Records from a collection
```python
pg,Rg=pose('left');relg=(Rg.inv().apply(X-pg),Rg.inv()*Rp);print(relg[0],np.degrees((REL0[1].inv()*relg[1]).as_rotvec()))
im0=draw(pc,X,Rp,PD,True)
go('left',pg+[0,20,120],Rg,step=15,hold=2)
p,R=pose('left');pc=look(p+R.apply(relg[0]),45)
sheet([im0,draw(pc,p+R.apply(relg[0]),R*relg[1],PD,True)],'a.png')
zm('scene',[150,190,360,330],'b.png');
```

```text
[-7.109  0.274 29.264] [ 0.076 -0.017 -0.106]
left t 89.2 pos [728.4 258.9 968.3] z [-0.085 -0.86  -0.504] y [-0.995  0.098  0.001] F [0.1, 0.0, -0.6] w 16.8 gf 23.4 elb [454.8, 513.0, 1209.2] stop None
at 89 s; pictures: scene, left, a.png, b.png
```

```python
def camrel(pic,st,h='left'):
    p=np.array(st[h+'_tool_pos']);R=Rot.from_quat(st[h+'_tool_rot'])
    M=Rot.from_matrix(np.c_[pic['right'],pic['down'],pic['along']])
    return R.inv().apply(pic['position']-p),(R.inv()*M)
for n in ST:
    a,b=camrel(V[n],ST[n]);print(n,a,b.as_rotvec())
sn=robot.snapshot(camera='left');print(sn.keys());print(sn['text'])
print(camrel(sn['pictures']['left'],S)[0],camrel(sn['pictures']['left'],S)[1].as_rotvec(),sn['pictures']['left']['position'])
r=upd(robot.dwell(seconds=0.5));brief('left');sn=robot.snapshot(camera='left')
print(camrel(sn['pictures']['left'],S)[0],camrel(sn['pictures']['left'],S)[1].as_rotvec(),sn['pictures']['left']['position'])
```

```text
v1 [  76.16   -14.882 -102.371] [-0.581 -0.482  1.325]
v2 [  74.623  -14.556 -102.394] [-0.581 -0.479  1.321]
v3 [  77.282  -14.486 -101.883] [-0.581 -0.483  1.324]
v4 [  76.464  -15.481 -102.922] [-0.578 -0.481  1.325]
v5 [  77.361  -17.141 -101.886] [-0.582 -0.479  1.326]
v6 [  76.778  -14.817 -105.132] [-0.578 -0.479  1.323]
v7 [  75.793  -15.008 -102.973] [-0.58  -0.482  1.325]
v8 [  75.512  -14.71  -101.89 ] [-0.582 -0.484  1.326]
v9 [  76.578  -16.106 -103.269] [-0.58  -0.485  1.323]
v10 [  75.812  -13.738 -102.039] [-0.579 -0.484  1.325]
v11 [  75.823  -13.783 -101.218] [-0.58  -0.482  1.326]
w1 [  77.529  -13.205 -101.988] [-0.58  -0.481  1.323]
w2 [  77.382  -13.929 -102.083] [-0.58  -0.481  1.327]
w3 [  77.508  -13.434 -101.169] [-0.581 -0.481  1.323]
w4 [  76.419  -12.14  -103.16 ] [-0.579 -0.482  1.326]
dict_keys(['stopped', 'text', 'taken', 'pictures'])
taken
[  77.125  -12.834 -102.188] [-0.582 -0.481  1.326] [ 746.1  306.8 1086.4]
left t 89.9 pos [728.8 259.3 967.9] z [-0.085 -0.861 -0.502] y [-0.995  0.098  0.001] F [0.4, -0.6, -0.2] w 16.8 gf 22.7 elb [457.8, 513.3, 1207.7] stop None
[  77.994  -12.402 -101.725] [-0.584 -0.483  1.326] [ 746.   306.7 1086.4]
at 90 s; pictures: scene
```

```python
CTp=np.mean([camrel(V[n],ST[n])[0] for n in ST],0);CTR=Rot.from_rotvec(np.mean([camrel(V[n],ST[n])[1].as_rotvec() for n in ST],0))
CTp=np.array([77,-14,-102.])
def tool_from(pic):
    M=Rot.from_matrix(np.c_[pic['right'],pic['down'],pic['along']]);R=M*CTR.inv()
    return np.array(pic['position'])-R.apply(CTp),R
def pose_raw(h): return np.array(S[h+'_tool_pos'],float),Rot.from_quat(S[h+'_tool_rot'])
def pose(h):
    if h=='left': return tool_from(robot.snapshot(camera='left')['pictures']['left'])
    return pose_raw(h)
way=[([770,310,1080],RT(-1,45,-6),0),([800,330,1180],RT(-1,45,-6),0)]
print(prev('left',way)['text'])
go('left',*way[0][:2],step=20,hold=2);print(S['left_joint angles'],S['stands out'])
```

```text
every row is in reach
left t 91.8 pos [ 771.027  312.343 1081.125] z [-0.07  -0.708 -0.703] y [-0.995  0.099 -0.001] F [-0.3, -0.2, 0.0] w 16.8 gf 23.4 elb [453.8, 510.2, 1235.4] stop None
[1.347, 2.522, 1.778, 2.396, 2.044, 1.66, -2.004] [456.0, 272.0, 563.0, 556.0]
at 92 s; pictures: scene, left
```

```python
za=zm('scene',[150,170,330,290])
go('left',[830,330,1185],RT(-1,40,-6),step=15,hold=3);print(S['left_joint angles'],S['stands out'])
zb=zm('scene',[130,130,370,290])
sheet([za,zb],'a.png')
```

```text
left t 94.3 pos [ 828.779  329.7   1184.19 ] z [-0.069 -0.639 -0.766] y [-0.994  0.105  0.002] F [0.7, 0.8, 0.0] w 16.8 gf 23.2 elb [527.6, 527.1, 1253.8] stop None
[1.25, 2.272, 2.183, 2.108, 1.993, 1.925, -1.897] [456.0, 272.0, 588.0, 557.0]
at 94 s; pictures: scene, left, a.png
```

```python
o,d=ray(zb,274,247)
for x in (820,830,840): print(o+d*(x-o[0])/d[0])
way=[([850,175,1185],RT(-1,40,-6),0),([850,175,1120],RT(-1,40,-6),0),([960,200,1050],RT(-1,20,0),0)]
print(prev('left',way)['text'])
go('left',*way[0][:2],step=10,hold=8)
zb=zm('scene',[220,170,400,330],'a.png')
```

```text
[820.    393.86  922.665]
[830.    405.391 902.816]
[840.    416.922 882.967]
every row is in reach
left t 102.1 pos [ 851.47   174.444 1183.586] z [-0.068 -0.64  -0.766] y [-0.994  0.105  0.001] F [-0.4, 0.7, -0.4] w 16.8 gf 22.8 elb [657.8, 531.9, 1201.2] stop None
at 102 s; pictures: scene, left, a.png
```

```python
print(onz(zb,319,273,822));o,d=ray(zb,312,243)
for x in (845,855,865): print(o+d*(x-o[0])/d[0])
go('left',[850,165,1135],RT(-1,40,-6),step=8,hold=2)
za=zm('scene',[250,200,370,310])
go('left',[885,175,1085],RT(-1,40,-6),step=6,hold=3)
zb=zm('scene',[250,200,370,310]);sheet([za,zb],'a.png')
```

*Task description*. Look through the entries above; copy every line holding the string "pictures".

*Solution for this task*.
at 89 s; pictures: scene, left, a.png, b.png
print(camrel(sn['pictures']['left'],S)[0],camrel(sn['pictures']['left'],S)[1].as_rotvec(),sn['pictures']['left']['position'])
print(camrel(sn['pictures']['left'],S)[0],camrel(sn['pictures']['left'],S)[1].as_rotvec(),sn['pictures']['left']['position'])
dict_keys(['stopped', 'text', 'taken', 'pictures'])
at 90 s; pictures: scene
    if h=='left': return tool_from(robot.snapshot(camera='left')['pictures']['left'])
at 92 s; pictures: scene, left
at 94 s; pictures: scene, left, a.png
at 102 s; pictures: scene, left, a.png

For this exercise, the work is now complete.